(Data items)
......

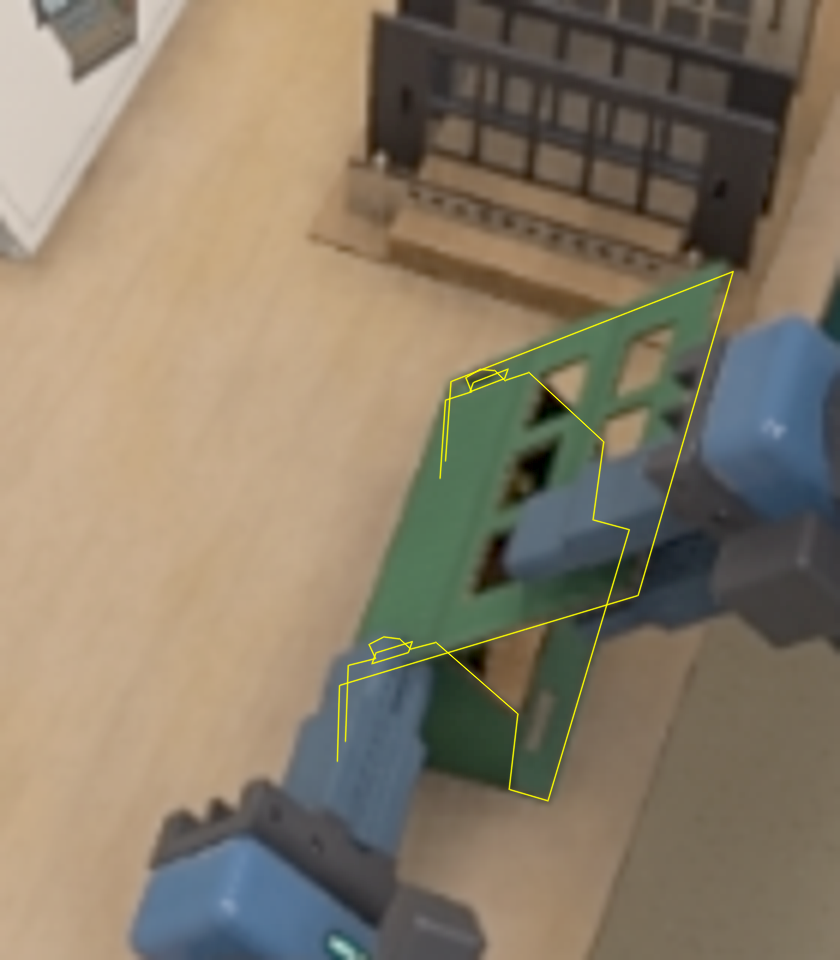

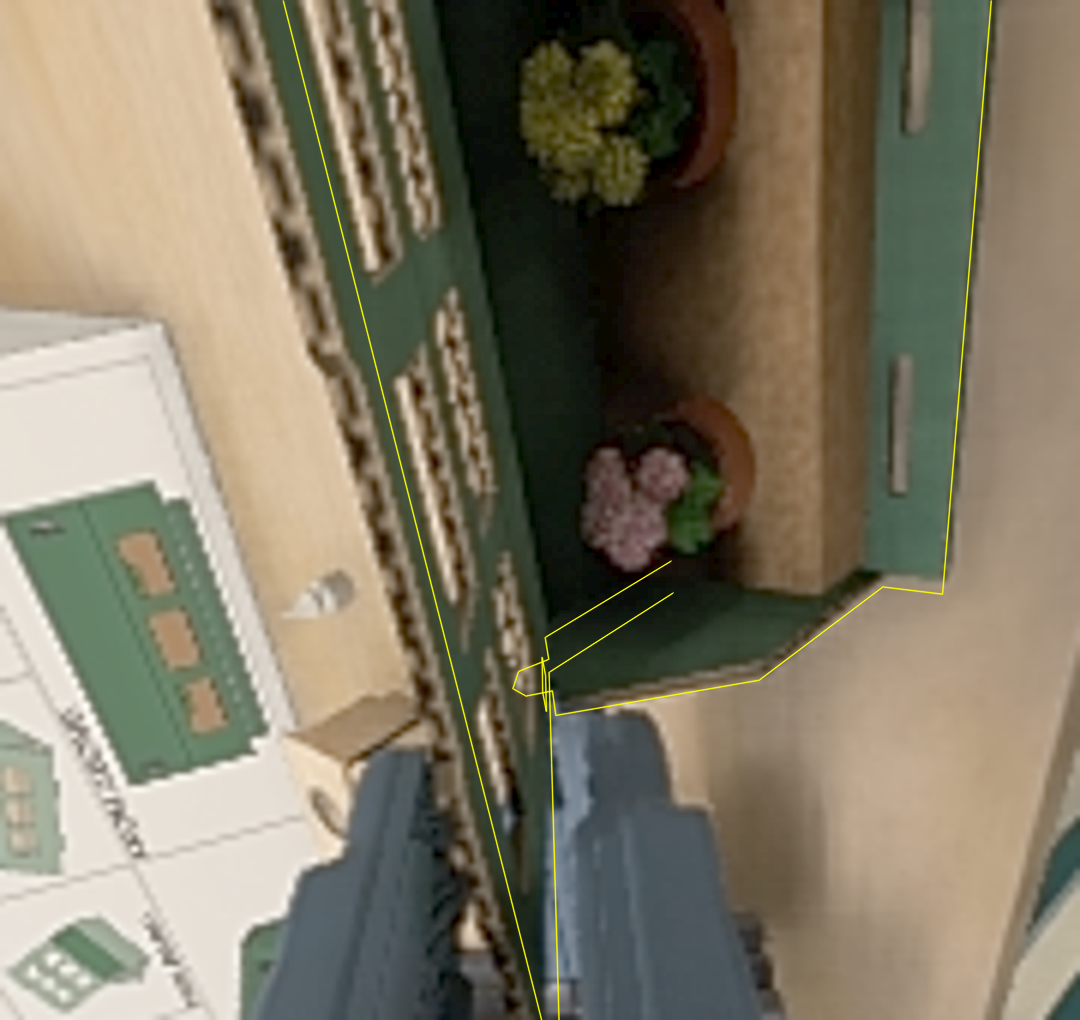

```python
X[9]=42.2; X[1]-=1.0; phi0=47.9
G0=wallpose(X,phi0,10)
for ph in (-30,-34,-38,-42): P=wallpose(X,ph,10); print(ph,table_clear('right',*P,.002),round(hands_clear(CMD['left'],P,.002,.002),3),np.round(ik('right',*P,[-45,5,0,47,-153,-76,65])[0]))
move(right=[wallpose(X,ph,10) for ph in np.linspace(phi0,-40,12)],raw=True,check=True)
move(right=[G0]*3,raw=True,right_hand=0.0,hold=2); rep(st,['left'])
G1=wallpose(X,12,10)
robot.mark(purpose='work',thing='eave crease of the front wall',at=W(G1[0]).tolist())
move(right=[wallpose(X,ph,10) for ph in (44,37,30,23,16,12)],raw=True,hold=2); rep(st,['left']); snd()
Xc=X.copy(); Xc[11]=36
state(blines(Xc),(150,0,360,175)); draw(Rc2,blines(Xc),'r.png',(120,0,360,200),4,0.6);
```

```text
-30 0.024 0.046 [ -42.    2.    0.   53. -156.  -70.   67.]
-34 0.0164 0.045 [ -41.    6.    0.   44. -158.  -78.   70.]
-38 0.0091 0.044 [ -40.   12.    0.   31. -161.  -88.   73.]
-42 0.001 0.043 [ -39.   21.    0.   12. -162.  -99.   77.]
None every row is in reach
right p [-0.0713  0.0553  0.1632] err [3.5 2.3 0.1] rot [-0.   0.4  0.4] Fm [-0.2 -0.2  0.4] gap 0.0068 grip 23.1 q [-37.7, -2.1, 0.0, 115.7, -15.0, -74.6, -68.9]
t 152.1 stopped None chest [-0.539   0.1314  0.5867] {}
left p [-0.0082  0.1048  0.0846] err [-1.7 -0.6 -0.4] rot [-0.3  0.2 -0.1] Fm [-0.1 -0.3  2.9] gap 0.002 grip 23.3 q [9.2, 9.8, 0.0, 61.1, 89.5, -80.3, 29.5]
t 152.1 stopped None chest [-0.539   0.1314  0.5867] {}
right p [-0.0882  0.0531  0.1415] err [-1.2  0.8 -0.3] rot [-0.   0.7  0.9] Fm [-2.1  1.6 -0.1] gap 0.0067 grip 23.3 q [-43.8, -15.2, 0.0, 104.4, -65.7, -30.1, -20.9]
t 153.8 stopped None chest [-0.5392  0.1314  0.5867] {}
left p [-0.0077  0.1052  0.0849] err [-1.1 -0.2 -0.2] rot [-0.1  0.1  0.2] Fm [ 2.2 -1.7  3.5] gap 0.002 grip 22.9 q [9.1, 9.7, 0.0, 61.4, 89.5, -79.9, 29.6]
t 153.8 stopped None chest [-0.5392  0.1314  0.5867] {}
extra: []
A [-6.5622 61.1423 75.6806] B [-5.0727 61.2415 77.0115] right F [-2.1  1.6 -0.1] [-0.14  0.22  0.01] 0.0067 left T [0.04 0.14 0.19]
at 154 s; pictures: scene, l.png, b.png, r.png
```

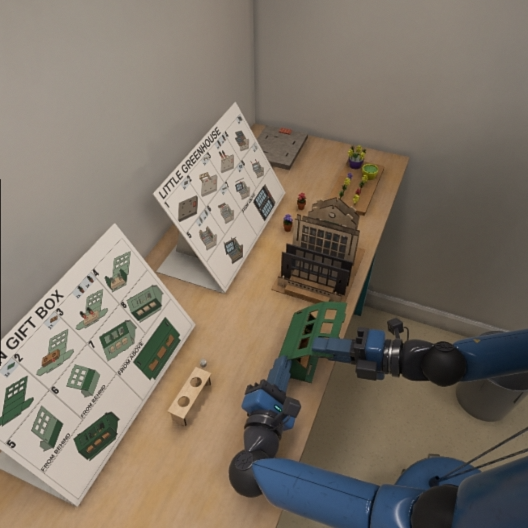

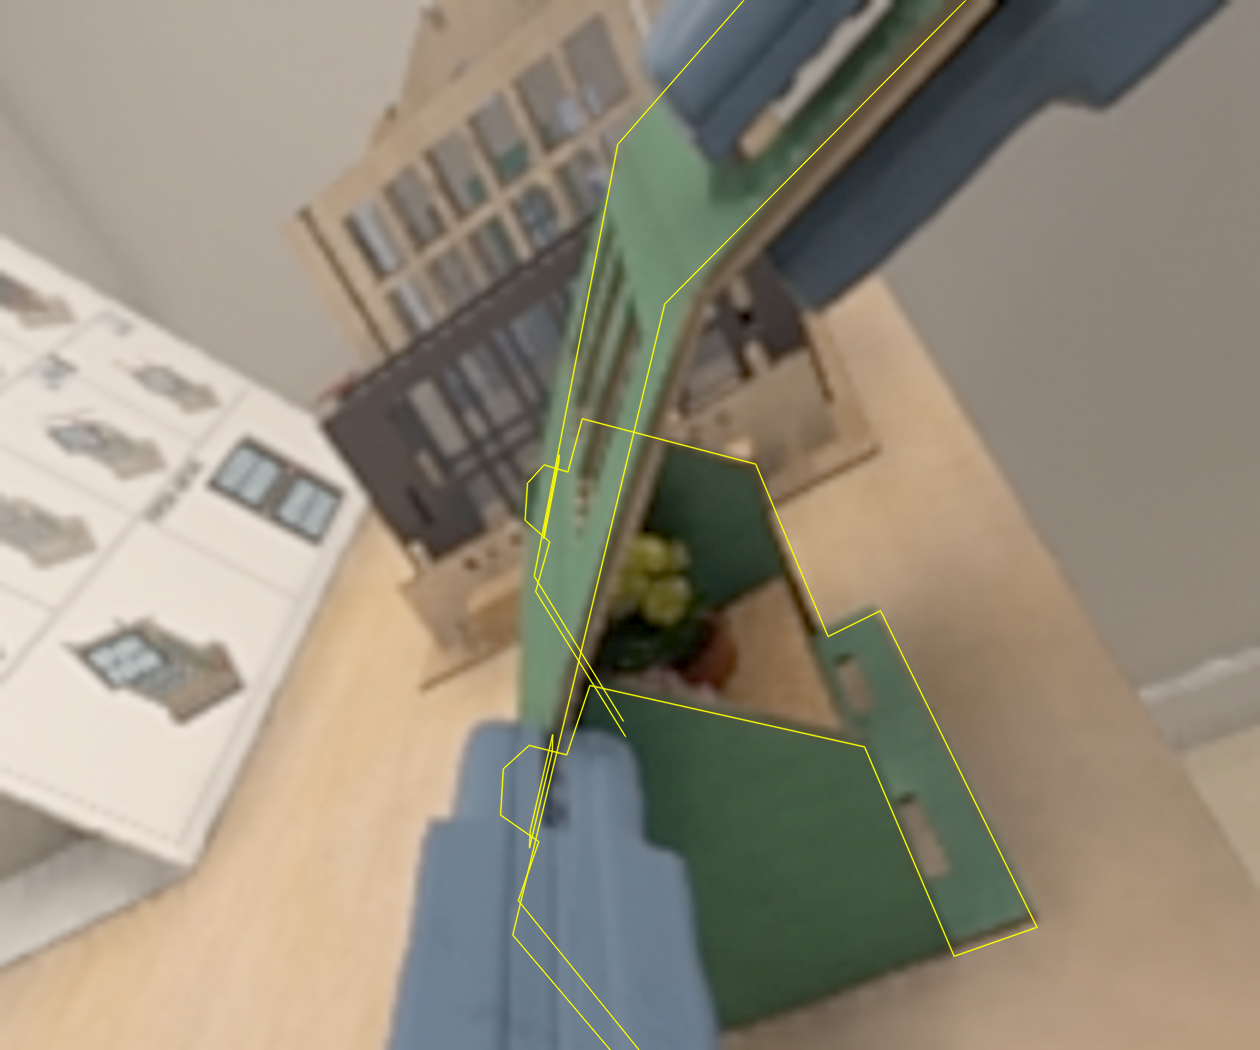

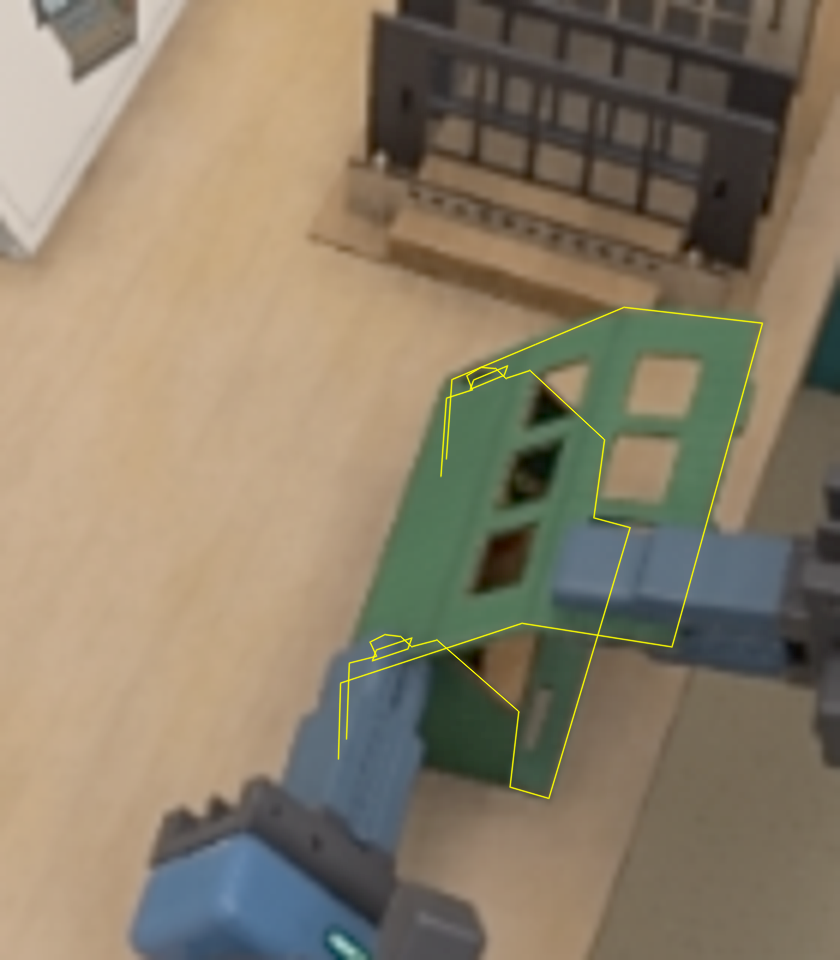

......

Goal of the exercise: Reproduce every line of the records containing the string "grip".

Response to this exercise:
right p [-0.0713  0.0553  0.1632] err [3.5 2.3 0.1] rot [-0.   0.4  0.4] Fm [-0.2 -0.2  0.4] gap 0.0068 grip 23.1 q [-37.7, -2.1, 0.0, 115.7, -15.0, -74.6, -68.9]
left p [-0.0082  0.1048  0.0846] err [-1.7 -0.6 -0.4] rot [-0.3  0.2 -0.1] Fm [-0.1 -0.3  2.9] gap 0.002 grip 23.3 q [9.2, 9.8, 0.0, 61.1, 89.5, -80.3, 29.5]
right p [-0.0882  0.0531  0.1415] err [-1.2  0.8 -0.3] rot [-0.   0.7  0.9] Fm [-2.1  1.6 -0.1] gap 0.0067 grip 23.3 q [-43.8, -15.2, 0.0, 104.4, -65.7, -30.1, -20.9]
left p [-0.0077  0.1052  0.0849] err [-1.1 -0.2 -0.2] rot [-0.1  0.1  0.2] Fm [ 2.2 -1.7  3.5] gap 0.002 grip 22.9 q [9.1, 9.7, 0.0, 61.4, 89.5, -79.9, 29.6]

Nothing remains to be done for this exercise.